The regular candidate of the minority for the Democratic complimentary vote was J. O. Davis, a gentleman of the highest character. But eight of the Democratic members voted against him. Seven of the eight, Assemblymen Black, Collum, Hopkins, Lightner, O'Neil and Wheelan and Senator Hare voted for Harry P. Flannery, a San Francisco saloon-keeper; the eighth, Senator Kennedy, voted for William H. Langdon. Six Democratic Senators and thirteen Democratic Assemblymen voted for Mr. Davis. They were: Senators Campbell, Cartwright, Curtin, Holohan, Miller, and Sanford; Assemblymen Baxter, Gibbons, Gillis, Irwin, Johnson of Placer, Juilliard, Maher, Mendenhall, Odom, Polsley, Preston, Stuckenbruck and Webber.



[19] It is interesting to note that when a good citizen gives effective resistance to the machine, that the machine invariably starts the cry - "He is a candidate for the United States Senate." The open candidacy - and liberal advertising - of a machine man for the Federal Senatorship causes no adverse comment. For an anti-machine man to so aspire - or the suspicion in machine breasts that he so aspires - is heralded as evidence of his complete unworthy and irresponsibility.

[20] But when the machine Republicans of a State unite with Democrats to elect a machine man to the Federal Senate, no such difficulties attend them. Note the election by a coalition of machine Republicans and machine Democrats in Illinois of "Billy" Lorimer, the notorious "blond boss" of the stockyards, to the United States Senate.

[21] Senator Bell, although a Republican, was excluded because he would not make his peace with Walter Parker, the Southern Pacific boss of the political district lying south of Tehachepi. See Chapter 11, Organization of the Senate.

[22] Caminetti's explanation of his vote, as printed in the Senate Journal, is in full as follows:

"Mr. President: During the campaign of 1906, in the Tenth Senatorial District, resulting in my election as Senator, I made the question of 'The election of United States Senators by direct vote of the people' one of the leading issues upon which I asked the suffrage of the people. I then pledged myself in all my speeches and in the press, to endeavor to secure the passage of a law by the Legislature in case of my election having that object in view, and in case of failure in the effort I would nevertheless follow that principle and vote for the choice of a majority of the qualified electors of that district in the selection of a Senator during my term of off cue.

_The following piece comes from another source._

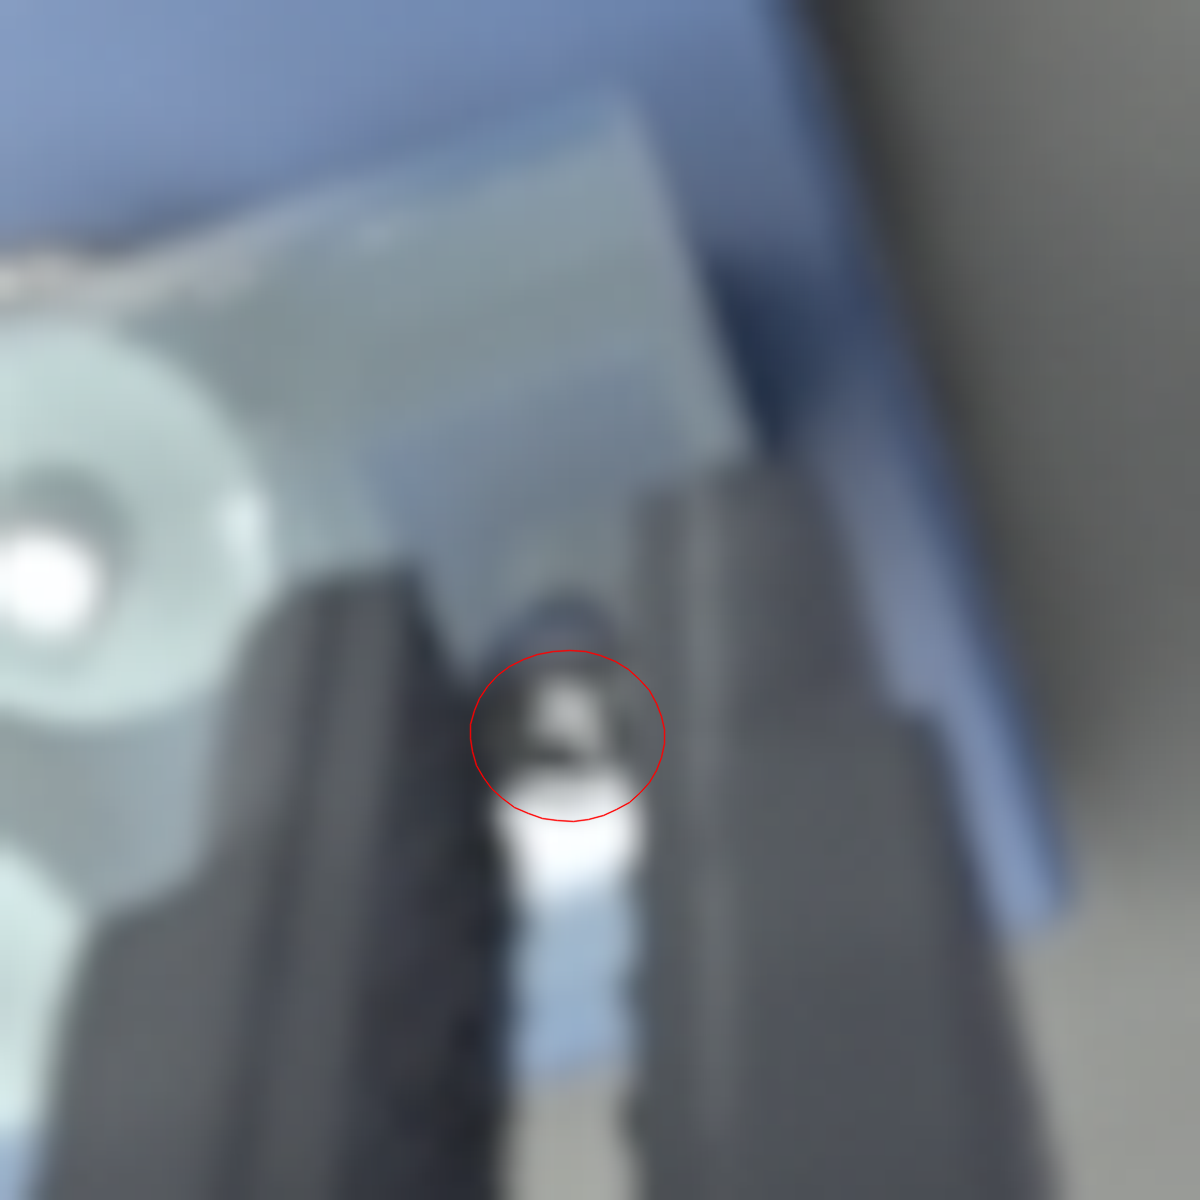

"The last session of the Legislature failed to enact the necessary legislation on the subject, but the people of my district have nevertheless plainly indicated to me that Hon. George C. Perkins was at the last election, and now is, their choice for the United States Senatorship.

"Under these circumstances I feel in honor bound by my pledges to the people of the Tenth Senatorial District, to record the choice of a majority of the qualified electors thereof for Hon. George C. Perkins for United States Senator, hoping in so doing that it will never again be necessary for a member of the Legislature to vote the choice of the people of his district in this, or any other, indirect way, but that this Legislature will rise superior to partisanship and give to the people hereafter an opportunity, under suitable laws, to vote directly for candidates for that office. Should this Legislature fail in this high duty to the public, I trust that the people, in whom all power resides, will hereafter take up this matter in the way the people of the Tenth Senatorial District did two years ago, and thus be able in all legislative districts of the State to record their choice for the exalted office of United States Senator."